The proposed mechanism of hydrocephalus by DCs going near to the midline is the interference with pulsatile CSF resorption [22]. DCs being “too big” are reported to interfere with the CSF flow and the occurrence of post-DC hydrocephalus signs are described in 88% of such cases [23]. In our cohort, the exposure of SSS was not accompanied with elevated level of shunt-dependency.

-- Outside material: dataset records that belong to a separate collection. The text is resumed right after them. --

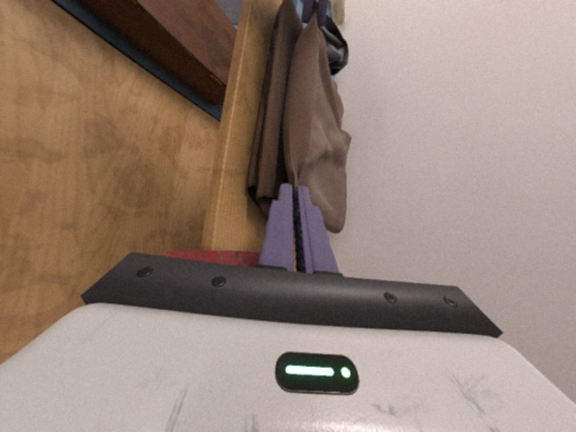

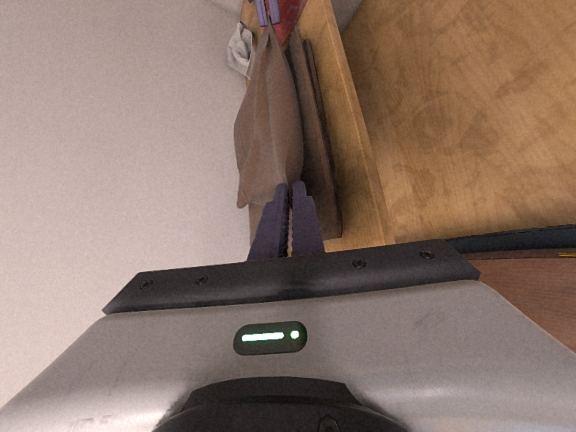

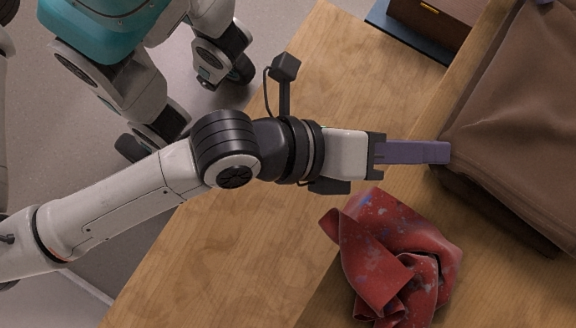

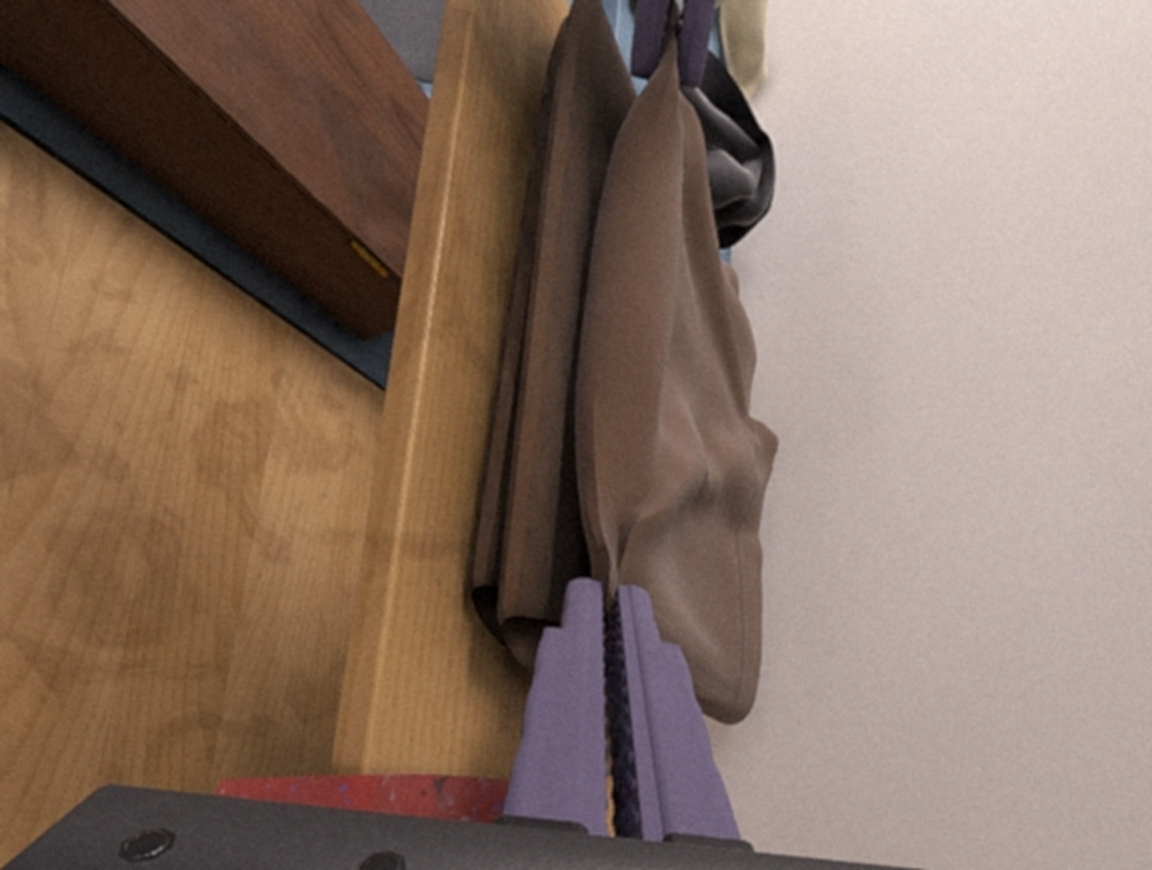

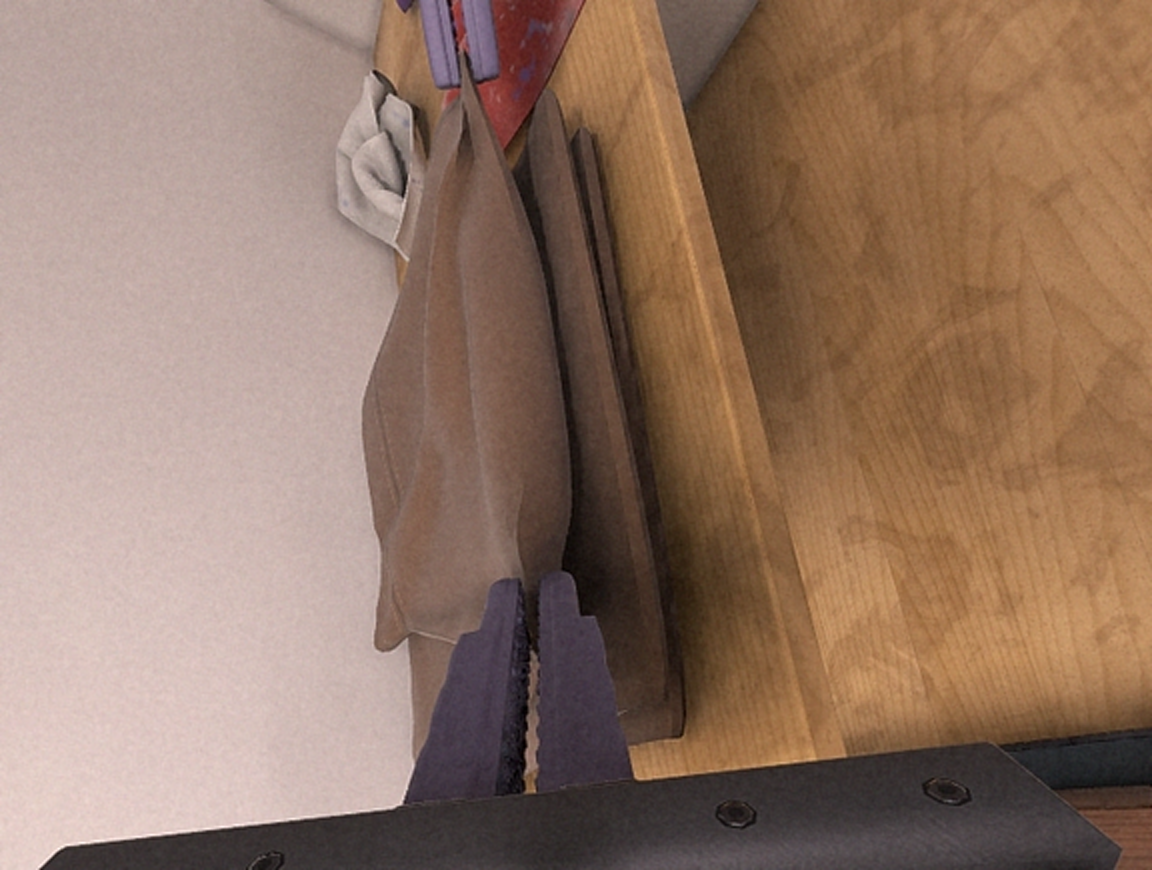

The discrepancies between the incidences of hydrocephalus already reported by other authors (TBI—24% [24], CI—29% [25], ICH—15–20% [26], SAB—20–35% [27]) and the incidence in our cohort may be caused by the fact that patients with radiologically presented signs of hydrocephalus who did not underwent the shunt implantation were not considered to have a shunt-dependent CSF circulation disturbance. The shunt-dependency in our cohort was; TBI—8.2%, CI—4%, ICH—8.8%, SAB—25.5%.

Limitations

The study has several limitations. Data acquisition was retrospective, based on a single-center experience. Furthermore, non-randomized setting left the decision about the DC-size on the attending neurosurgeon. The statements of clinical outcome are limited by heterogeneous cause and seriousness of the underlying diagnosis that lead to the DC [18].

Conclusions

Complete hemispheric exposure, and therefore larger DC size, seems to be associated with smaller likelihood of shear-bleeding, without the elevation of the incidence of procedure-related complications.